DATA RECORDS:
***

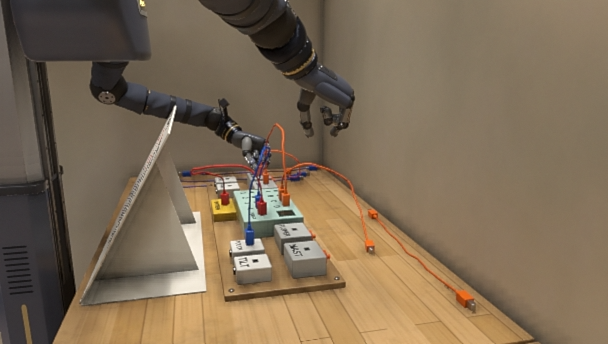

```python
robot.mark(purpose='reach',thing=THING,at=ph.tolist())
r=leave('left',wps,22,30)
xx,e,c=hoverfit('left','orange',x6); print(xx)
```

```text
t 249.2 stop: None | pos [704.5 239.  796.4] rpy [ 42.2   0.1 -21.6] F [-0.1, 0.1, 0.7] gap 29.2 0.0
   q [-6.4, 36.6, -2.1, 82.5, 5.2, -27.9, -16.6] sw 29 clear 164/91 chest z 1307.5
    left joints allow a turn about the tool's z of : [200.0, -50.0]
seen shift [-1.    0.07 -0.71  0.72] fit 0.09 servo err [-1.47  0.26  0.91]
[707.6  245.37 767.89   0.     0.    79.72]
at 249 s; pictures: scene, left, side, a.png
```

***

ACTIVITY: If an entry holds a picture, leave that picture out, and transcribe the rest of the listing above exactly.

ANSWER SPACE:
```python
robot.mark(purpose='reach',thing=THING,at=ph.tolist())
r=leave('left',wps,22,30)
xx,e,c=hoverfit('left','orange',x6); print(xx)
```

```text
t 249.2 stop: None | pos [704.5 239.  796.4] rpy [ 42.2   0.1 -21.6] F [-0.1, 0.1, 0.7] gap 29.2 0.0
   q [-6.4, 36.6, -2.1, 82.5, 5.2, -27.9, -16.6] sw 29 clear 164/91 chest z 1307.5
    left joints allow a turn about the tool's z of : [200.0, -50.0]
seen shift [-1.    0.07 -0.71  0.72] fit 0.09 servo err [-1.47  0.26  0.91]
[707.6  245.37 767.89   0.     0.    79.72]
at 249 s; pictures: scene, left, side, a.png
```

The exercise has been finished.